Column: A Quiet Revolution in EMR Usability
Recently, Shahid Shah, CEO of Netspective Communications, argued in this journal that physicians have shied away from electronic medical records (EMRs) because they have a negative impact on productivity.1
“It’s not about the money… money being thrown at physicians won’t solve bad [EMR] design,” said Shah, who was referring to HITECH, the federal government’s incentive plan to accelerate their adoption. “If vendors respected service and product improvement as much as chasing new sales, [they would produce] minimally time-consuming software.”1
Shah’s summary of the user experience with legacy EMRs is spot on. In fact, he may have understated the problem. Poor usability associated with legacy EMRs not only reduces physician productivity, it can harm patients as well.2
Scores of reports on file at the Food and Drug Administration (FDA) prove that poor EMR usability can injure or kill patients. In one case, a hospital worker’s misinterpretation of a tiny font on an EMR screen led him to dispense ten times the prescribed dose of a medication. The error caused the patient to have a heart attack.2
In other instances on file with the FDA, “user unfriendly interfaces” and “extraneous and distractive” information caused pharmacists to miss changes in medication orders. In one case, the result was a “life threatening acute asthma attack.”3
Nevertheless, I remain optimistic that EMRs will soon achieve their potential to improve quality and efficiency in health information documentation. In fact, they are well on their way to doing so.
Improving EMR Usability
Let’s be clear. Legacy EMR vendors know their products have usability problems. In fact, Healthcare Information and Management Systems Society (HIMSS)—a legacy vendor trade group—said as much in its recent Task Force Report3 on the subject, the principal conclusion of which was:
“EMR adoption rates have been slower than expected in the United States, especially in comparison to other industry sectors and other developed countries. A key reason, aside from initial costs and lost productivity during EMR implementation, is lack of efficiency and usability of EMRs currently available.”3
Yet, according to an Agency for Healthcare Research and Quality (AHRQ) funded study of certified EMR vendors, formal usability testing procedures, employment of user-centered design principles and specific resource personnel with expertise in usability engineering are not common among EMR vendors.4
Why would EMR vendors fail to improve the usability of their products when it appears to be in their best economic interests to do so? Are technical challenges too great given the 80’s and 90’s vintage IT architecture underlying many legacy EMR products? Do they worry that their customers will balk at the costs and operational difficulties associated with updating disparate servers and re-training users?
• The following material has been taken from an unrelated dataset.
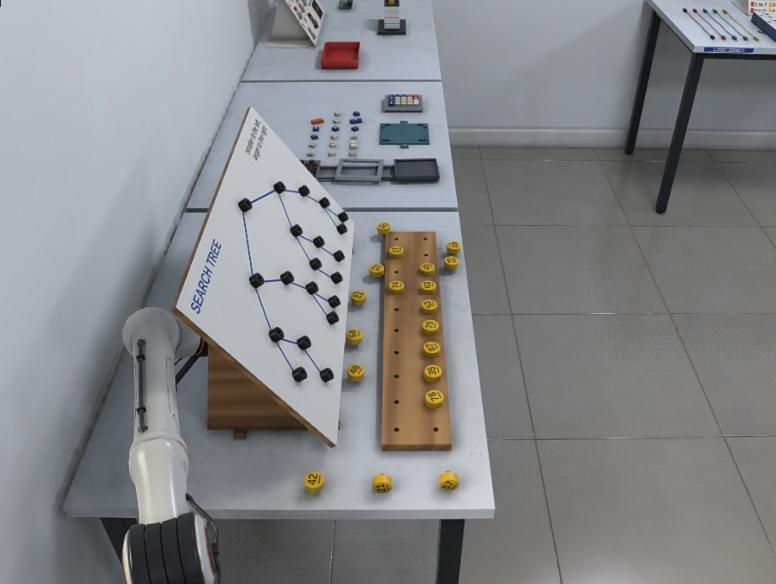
Certainly the reason cannot be that physicians’ cognitive workflows, or workflows of health systems in which they function, are too complex to permit significant improvements. We know this cannot be true because companies whose products support similarly complex workflows in other industries, such as nuclear power and aviation, have made stunning advancements in the usability of their products in just the past decade.
As McKesson’s Beth Meyer points out, “the cockpit of a jet airliner looks fundamentally different today than it did 10 years ago. [It] is easier to learn, more intuitive and – as a result – safer to use. Doing the same for health IT is critical.”5
Whatever the reason for the ongoing usability problem in legacy EMR products, some argue that the matter represents a market failure necessitating regulatory intervention. In its recent report on EMR usability for example, the AHRQ concluded that usability should become part of the certification test for EMRs.4,6
I disagree. Regulatory intervention, whether it is overseen by the Office of the National Coordinator (ONC) or the FDA, will be terribly expensive, and it has no chance to impact EMR usability for the next five years; a critical delay given the government’s aspirations to foster rapid dissemination of EMRs via HITECH.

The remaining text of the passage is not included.